XML complexity, namespaces (was WG)
David Megginson
david at megginson.com
Fri Mar 19 13:53:11 GMT 1999
Paul Prescod writes:
> Richard Goerwitz wrote:
> >
> > I come from a small shop that does a lot of SGML work. Trust me:
> > SGML is complex and intractable.
>
> <RANT>
> This is way off topic but I must admit that these characterizations really
> annoy me.
>
> I can only speak anecdotally: I started using SGML while working
> for a professor of English as an undergrad. A single programmer
> (not me) wrote a pretty sophisticated application that converted
> SGML to HTML and RTF in a couple of months -- almost exactly the
> same amount of time it would take to do the same for XML.

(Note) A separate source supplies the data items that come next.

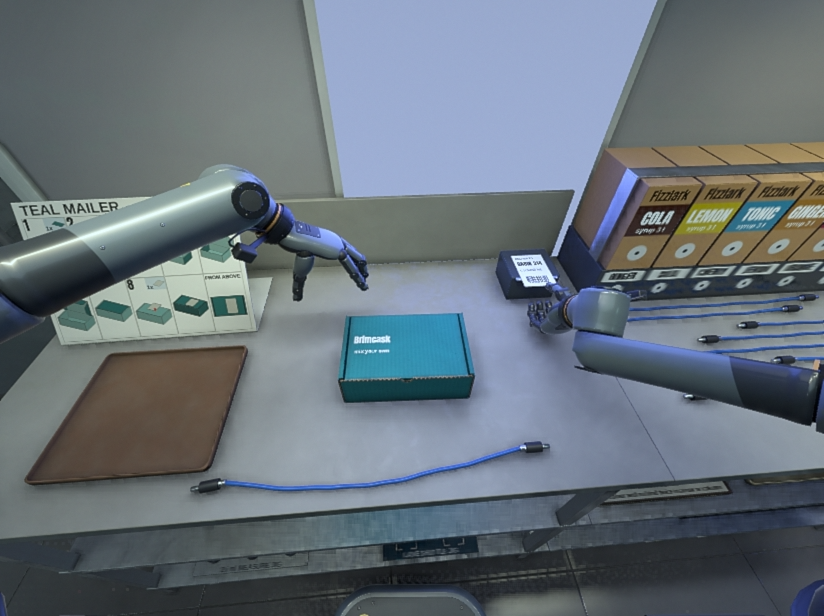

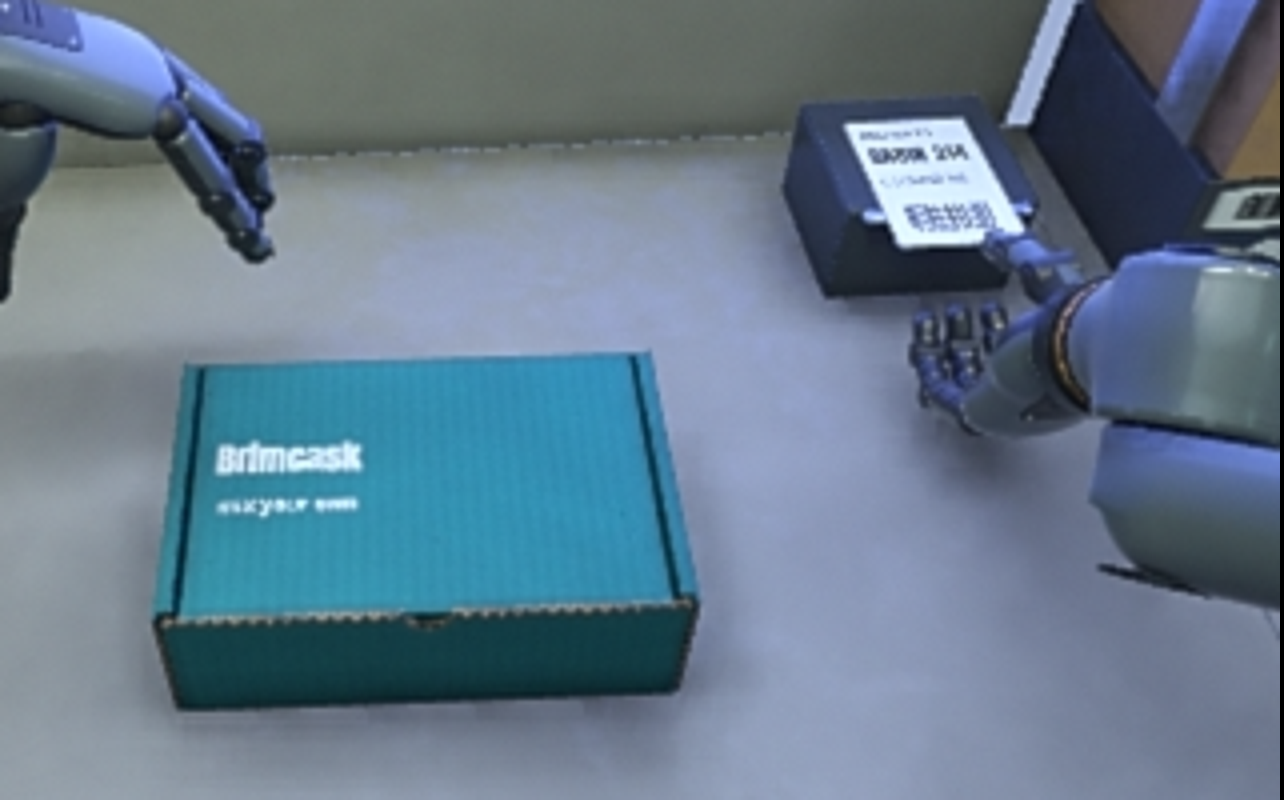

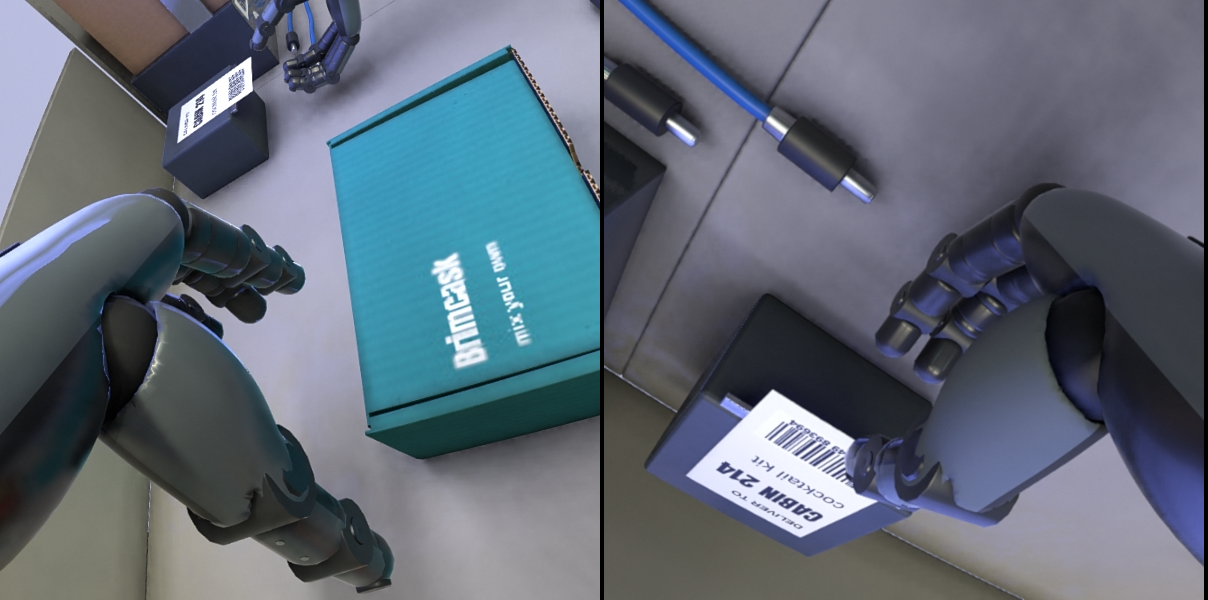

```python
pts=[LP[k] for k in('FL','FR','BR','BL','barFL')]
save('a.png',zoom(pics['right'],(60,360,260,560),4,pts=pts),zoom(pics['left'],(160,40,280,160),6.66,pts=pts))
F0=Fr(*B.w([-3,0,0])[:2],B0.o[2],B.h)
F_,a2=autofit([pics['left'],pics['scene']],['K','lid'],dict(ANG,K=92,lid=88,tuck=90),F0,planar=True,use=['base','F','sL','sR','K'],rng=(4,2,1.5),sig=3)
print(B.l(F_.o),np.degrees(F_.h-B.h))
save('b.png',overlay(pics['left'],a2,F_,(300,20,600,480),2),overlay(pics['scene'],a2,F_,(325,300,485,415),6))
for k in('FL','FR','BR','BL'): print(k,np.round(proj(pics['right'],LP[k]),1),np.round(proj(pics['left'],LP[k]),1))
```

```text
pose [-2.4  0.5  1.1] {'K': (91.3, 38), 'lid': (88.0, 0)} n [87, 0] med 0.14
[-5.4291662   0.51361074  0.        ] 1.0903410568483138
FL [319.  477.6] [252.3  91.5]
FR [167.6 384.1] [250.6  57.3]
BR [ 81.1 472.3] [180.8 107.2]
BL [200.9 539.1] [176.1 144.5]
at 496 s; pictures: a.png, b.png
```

Actually, many such applications were often written in a few days or
even a few hours. The interesting thing about SGML is that it was
heavily used in two separate markets at extreme ends of the scale:
1. academia, for large, low-budget projects using free software (like
Emacs, NSGMLS, Perl, and Jade) or cheap software (like WP7); and
2. government/military/heavy-industry, for large, high-budget projects
using extremely expensive commercial software (like ArborText and
Omnimark).
In general, the academic projects (and there are hundreds of them)
accomplished much more using much less (often just a single PC on a
grad student's desk), but that is partly because they never had to
become too user friendly -- the researchers would work directly with
SGML markup, rather than hiding it behind $20K/seat GUI tools. The
gov/mil/industry projects spent most of the money trying to hide the
SGML from view -- the processing itself has never been difficult, SGML
or XML.
What SGML missed was the middle part of the document market -- the
$1M-$100M/year companies who couldn't afford all of the customised
user-friendly tools, but didn't have the free time or initiative to
support and maintain their own custom installations.
> The process was almost identical too: you use a parser from James
> Clark, pump the data into your favorite scripting language and
> output it in the other language. The complexity of the input syntax
> was and is irrelevant to solving that problem.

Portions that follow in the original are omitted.